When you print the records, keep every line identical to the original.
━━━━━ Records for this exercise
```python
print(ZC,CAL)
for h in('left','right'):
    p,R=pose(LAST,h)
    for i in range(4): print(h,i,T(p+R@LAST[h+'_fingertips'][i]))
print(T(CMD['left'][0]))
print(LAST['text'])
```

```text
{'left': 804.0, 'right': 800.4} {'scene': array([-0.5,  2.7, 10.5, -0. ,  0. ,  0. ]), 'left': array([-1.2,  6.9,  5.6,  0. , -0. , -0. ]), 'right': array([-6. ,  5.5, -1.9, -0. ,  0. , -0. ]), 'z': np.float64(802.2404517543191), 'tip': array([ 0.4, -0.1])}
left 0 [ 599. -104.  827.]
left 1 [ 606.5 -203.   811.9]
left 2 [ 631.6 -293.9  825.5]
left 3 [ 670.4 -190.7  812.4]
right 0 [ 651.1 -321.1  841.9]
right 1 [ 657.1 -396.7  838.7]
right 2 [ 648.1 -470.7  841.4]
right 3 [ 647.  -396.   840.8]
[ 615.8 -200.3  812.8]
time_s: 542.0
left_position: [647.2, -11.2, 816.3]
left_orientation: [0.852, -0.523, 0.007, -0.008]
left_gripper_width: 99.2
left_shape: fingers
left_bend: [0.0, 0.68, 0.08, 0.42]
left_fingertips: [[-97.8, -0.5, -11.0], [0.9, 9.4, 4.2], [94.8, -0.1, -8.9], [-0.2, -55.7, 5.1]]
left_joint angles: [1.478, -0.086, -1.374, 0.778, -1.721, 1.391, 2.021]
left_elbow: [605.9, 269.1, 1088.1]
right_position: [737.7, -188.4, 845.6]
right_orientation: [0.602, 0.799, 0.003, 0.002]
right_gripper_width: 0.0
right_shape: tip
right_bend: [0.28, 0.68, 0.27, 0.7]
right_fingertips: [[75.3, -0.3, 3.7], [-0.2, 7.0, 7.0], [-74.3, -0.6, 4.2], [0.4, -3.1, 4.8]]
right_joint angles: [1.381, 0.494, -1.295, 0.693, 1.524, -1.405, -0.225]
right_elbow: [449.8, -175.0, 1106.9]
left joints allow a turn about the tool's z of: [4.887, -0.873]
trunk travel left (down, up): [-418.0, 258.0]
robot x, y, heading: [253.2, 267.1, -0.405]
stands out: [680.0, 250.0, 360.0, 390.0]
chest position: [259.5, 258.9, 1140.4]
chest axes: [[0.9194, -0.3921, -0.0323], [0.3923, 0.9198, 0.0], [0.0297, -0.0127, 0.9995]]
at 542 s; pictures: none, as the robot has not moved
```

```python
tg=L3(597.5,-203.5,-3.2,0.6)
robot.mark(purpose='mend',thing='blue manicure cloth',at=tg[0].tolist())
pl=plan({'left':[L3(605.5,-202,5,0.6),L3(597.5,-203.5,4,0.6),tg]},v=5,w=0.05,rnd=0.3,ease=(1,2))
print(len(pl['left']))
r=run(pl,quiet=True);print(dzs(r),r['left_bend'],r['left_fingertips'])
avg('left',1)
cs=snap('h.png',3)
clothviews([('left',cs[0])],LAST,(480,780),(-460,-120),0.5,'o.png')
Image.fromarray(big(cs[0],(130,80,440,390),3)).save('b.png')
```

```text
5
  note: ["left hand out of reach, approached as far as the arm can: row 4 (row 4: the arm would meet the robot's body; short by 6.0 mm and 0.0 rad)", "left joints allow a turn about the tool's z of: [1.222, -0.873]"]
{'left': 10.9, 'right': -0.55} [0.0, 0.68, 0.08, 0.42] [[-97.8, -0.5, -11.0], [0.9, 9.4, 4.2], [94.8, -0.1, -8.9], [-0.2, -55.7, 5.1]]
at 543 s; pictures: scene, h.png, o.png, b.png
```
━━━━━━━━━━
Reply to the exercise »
```python
print(ZC,CAL)
for h in('left','right'):
    p,R=pose(LAST,h)
    for i in range(4): print(h,i,T(p+R@LAST[h+'_fingertips'][i]))
print(T(CMD['left'][0]))
print(LAST['text'])
```

```text
{'left': 804.0, 'right': 800.4} {'scene': array([-0.5,  2.7, 10.5, -0. ,  0. ,  0. ]), 'left': array([-1.2,  6.9,  5.6,  0. , -0. , -0. ]), 'right': array([-6. ,  5.5, -1.9, -0. ,  0. , -0. ]), 'z': np.float64(802.2404517543191), 'tip': array([ 0.4, -0.1])}
left 0 [ 599. -104.  827.]
left 1 [ 606.5 -203.   811.9]
left 2 [ 631.6 -293.9  825.5]
left 3 [ 670.4 -190.7  812.4]
right 0 [ 651.1 -321.1  841.9]
right 1 [ 657.1 -396.7  838.7]
right 2 [ 648.1 -470.7  841.4]
right 3 [ 647.  -396.   840.8]
[ 615.8 -200.3  812.8]
time_s: 542.0
left_position: [647.2, -11.2, 816.3]
left_orientation: [0.852, -0.523, 0.007, -0.008]
left_gripper_width: 99.2
left_shape: fingers
left_bend: [0.0, 0.68, 0.08, 0.42]
left_fingertips: [[-97.8, -0.5, -11.0], [0.9, 9.4, 4.2], [94.8, -0.1, -8.9], [-0.2, -55.7, 5.1]]
left_joint angles: [1.478, -0.086, -1.374, 0.778, -1.721, 1.391, 2.021]
left_elbow: [605.9, 269.1, 1088.1]
right_position: [737.7, -188.4, 845.6]
right_orientation: [0.602, 0.799, 0.003, 0.002]
right_gripper_width: 0.0
right_shape: tip
right_bend: [0.28, 0.68, 0.27, 0.7]
right_fingertips: [[75.3, -0.3, 3.7], [-0.2, 7.0, 7.0], [-74.3, -0.6, 4.2], [0.4, -3.1, 4.8]]
right_joint angles: [1.381, 0.494, -1.295, 0.693, 1.524, -1.405, -0.225]
right_elbow: [449.8, -175.0, 1106.9]
left joints allow a turn about the tool's z of: [4.887, -0.873]
trunk travel left (down, up): [-418.0, 258.0]
robot x, y, heading: [253.2, 267.1, -0.405]
stands out: [680.0, 250.0, 360.0, 390.0]
chest position: [259.5, 258.9, 1140.4]
chest axes: [[0.9194, -0.3921, -0.0323], [0.3923, 0.9198, 0.0], [0.0297, -0.0127, 0.9995]]
at 542 s; pictures: none, as the robot has not moved
```

```python
tg=L3(597.5,-203.5,-3.2,0.6)
robot.mark(purpose='mend',thing='blue manicure cloth',at=tg[0].tolist())
pl=plan({'left':[L3(605.5,-202,5,0.6),L3(597.5,-203.5,4,0.6),tg]},v=5,w=0.05,rnd=0.3,ease=(1,2))
print(len(pl['left']))
r=run(pl,quiet=True);print(dzs(r),r['left_bend'],r['left_fingertips'])
avg('left',1)
cs=snap('h.png',3)
clothviews([('left',cs[0])],LAST,(480,780),(-460,-120),0.5,'o.png')
Image.fromarray(big(cs[0],(130,80,440,390),3)).save('b.png')
```

```text
5
  note: ["left hand out of reach, approached as far as the arm can: row 4 (row 4: the arm would meet the robot's body; short by 6.0 mm and 0.0 rad)", "left joints allow a turn about the tool's z of: [1.222, -0.873]"]
{'left': 10.9, 'right': -0.55} [0.0, 0.68, 0.08, 0.42] [[-97.8, -0.5, -11.0], [0.9, 9.4, 4.2], [94.8, -0.1, -8.9], [-0.2, -55.7, 5.1]]
at 543 s; pictures: scene, h.png, o.png, b.png
```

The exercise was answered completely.